明治四十五(大正元)年七月、明治天皇崩御。
大喪の禮の翌日 乃木希典陸軍大將夫妻の殉死を知るや、『興津彌五右衛門ノ遺書』を 一晩で書き上げる。

乃木希典との仲は明治十七年、陸軍少將と陸軍一等軍醫として伯林に始まる 古く永いものである。
これを切っ掛けに「阿部一族」、「佐橋甚五郎」、「大塩平八郎」、等々 14編の歴史小説を書いてゐる。  夫々 評價は區區(まちまち)であるが。

その間、明治四十(1907)年 陸軍軍醫の最高位である 陸軍軍醫総監に昇進して
陸軍省醫務局長に補せらる。  官位を極めたわけである。

大正四(1915)年十一月 醫務局長の任にあること8年半、大島健一陸軍次官に辭意を表明。
大正五年一月 東京日日ならびに大阪毎日に「澀江抽齋」の連載が始まる。
大正五年四月 豫備役編入。

大正五年六月 長編「伊澤蘭軒」の連載が始まる。
大正六年十月 「北條霞亭」の連載が始まる。

しかし、この 史傳三部作は 剰りにも難解で 新聞の一般大衆讀者には受け入れがたく 不評の爲、東京日日新聞社は 第三作「北條霞亭」の連載を 獨断で中止してしまう。

これこそが 文豪・森鷗外の眞骨頂であり、讀者に絶賛を博する朝日新聞専属作家 夏目漱石との違いである。

陸軍軍醫総監に昇進して三年目の明治四十三年三月から始めて翌年八月まで 延々一年半 雑誌「昴(すばる)」に連載した長編小説「青年」なぞは 後世 評論家から漱石の「三四郎」と對比されて 散々な評價であるが、文豪鷗外の眞髄は 自ら開拓した「史傳」にあり。
是ばかりは 後世 誰にも超される事はなかった。


この後も 松本清張の筆は 澀江抽齋、伊澤蘭軒、北條霞亭論が延々と續く。
尚、鎌倉時代にまで遡る 澀江家は 本筋は「澁江」で「澀江」家は その分かれだとある。

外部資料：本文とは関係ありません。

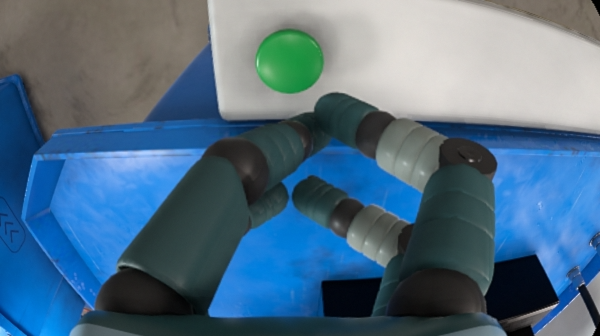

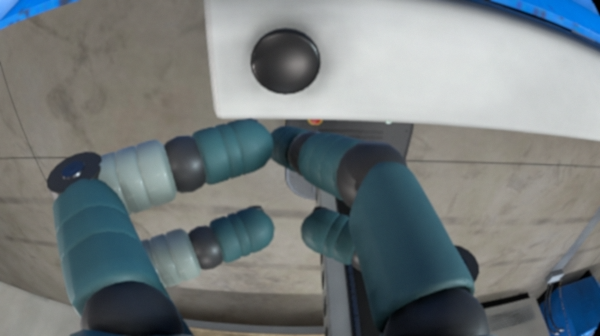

『両像・森鷗外』  松本清張  文藝春秋社 一九九四年十一月二十日 初版第一刷

2022/08/19 初稿
追  記;



一時期 江藤淳に凝ったものである。 斷捨離の殘滓が 書棚に今でも眠ってゐる。
今回改めて江藤淳の經歴を調べてみて、夫婦の近隣での評判を含めて 矢張り一般人ではない人柄が浮かび上がる。  英文科出身では 漢籍の素養は押して知るべし。